Jakarta (Indonesia Window) – Pemerintah menargetkan penurunan emisi gas rumah kaca sebesar 314 juta ton karbondioksida hingga tahun 2030 dengan perkiraan biaya sebesar 3.500 triliun rupiah.
“Pembangkit listrik energi baru dan terbarukan diharapkan berkontribusi menurunkan emisi gas rumah kaca sebesar 156,6 juta ton karbondioksida (atau 49,8 persen dari total aksi mitigasi sektor energi dengan kebutuhan investasi sebesar 1.690 triliun rupiah,” ujar Direktur Panas Bumi Direktorat Jenderal Energi Baru Terbarukkan dan Konservasi Energi (EBT) pada Kementerian Energi dan Sumber Daya Mineral (ESDM), Ida Nuryatin Finahari, pada webinar Manfaat Pembangungan Proyek Pembangkit Tenaga Listrik Panas Bumi (PLTP) Dieng 2 (55 megawatt) dan Patuha 2 (55 megawatt) pada Rabu (19/8).

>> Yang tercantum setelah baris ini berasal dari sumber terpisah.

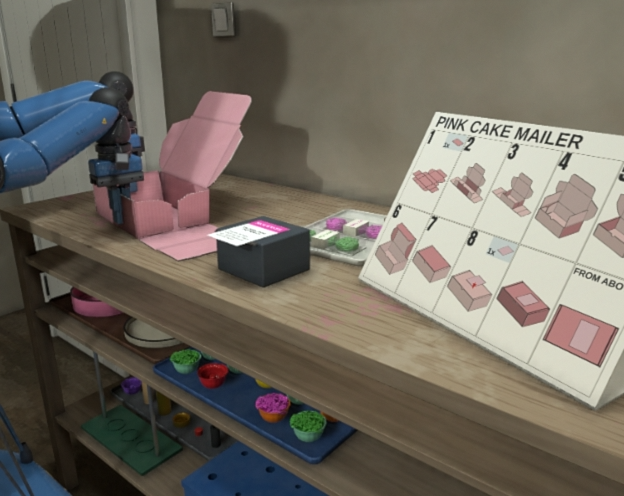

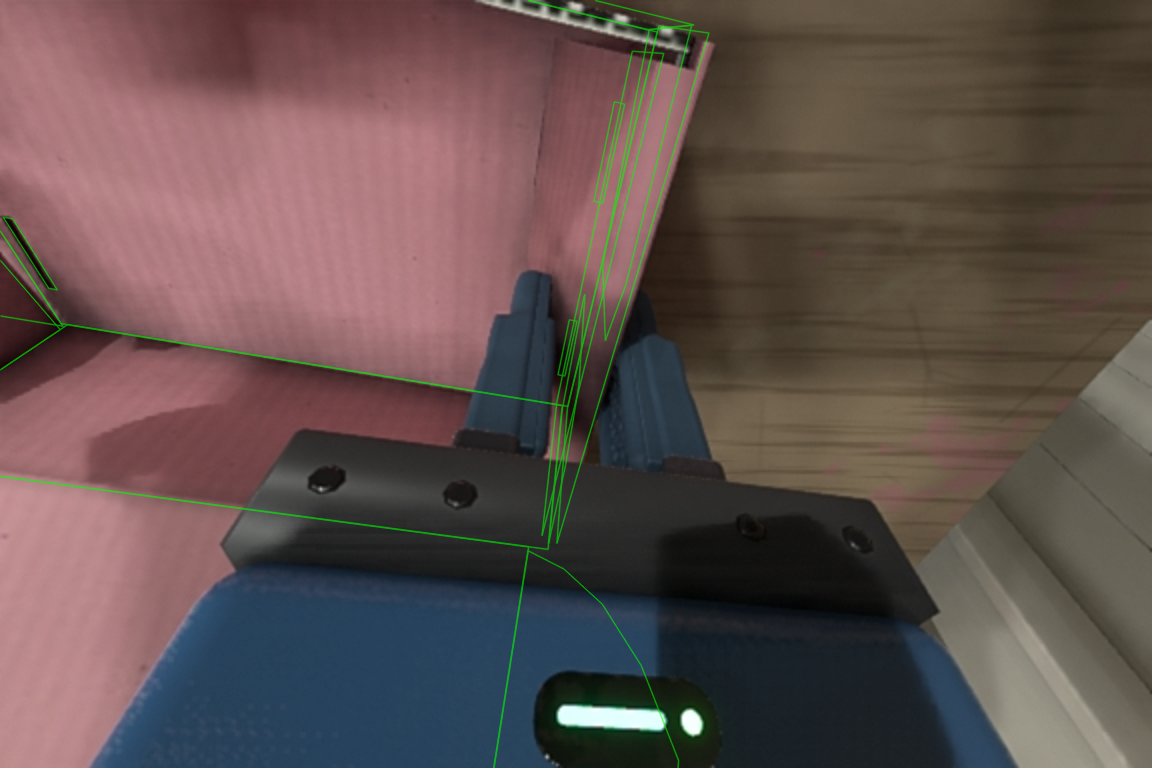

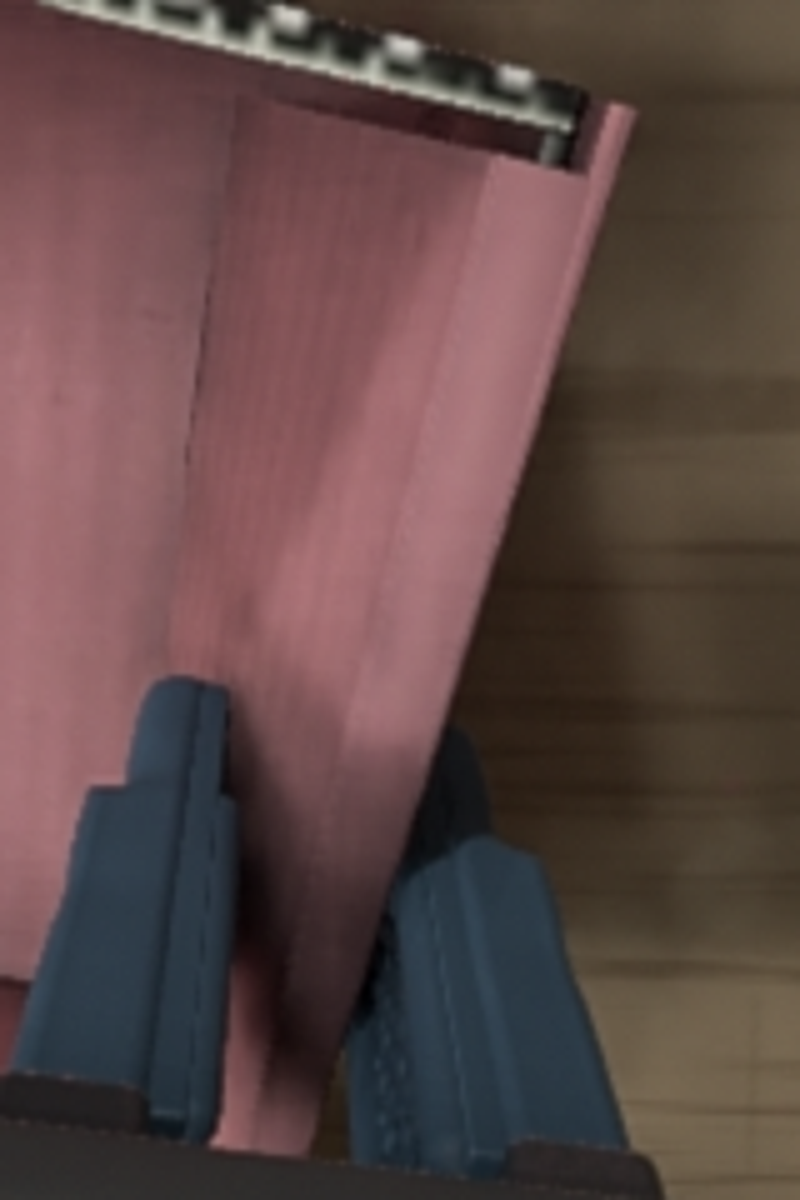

Sesuai dengan ratifikasi Paris Agreement pada Conference on Parties (COP) 22 di Morocco pada bulan November 2016, Indonesia berkomitmen untuk mengurasi emisi gas rumah kaca hingga sebesar 29 persen tahun 2030 dengan usaha sendiri, dan 41 persen dengan dukungan internasional.
Ida menambahkan, menahan kenaikan suhu rata-rata global di bawah 2 derajat Celsius di atas tingkat pra-industrialisasi dan menekan kenaikan suhu global ke 1,5 derajat Celsius di atas tingkat pra-industrialisasi akan diselaraskan dengan bauran EBT sebesar 23 persen pada 2025.
“Sebagai salah satu usaha dalam mencapai target Kebijakan Energi Nasional, hingga semester pertama tahun 2020 Indonesia telah memiliki 10,4 gigawatt (GW) pembangkit listrik terpasang berbasis EBT. Jumlah tersebut didominasi oleh energi hidro dengan komposisi sekitar 6,07 GW, diikuti oleh energi panas bumi sebesar 2,13 GW,” jelas Ida.
Pasokan energi primer Indonesia saat ini masih didominasi oleh energi fosil, sebesar sekitar 90 persen didominasi oleh batu bara (37,15 persen), gas (33,58 persen), dan minyak bumi.
Sementara itu, komposisi EBT dalam pembangkit listrik hanya sekitar 9,15 persen.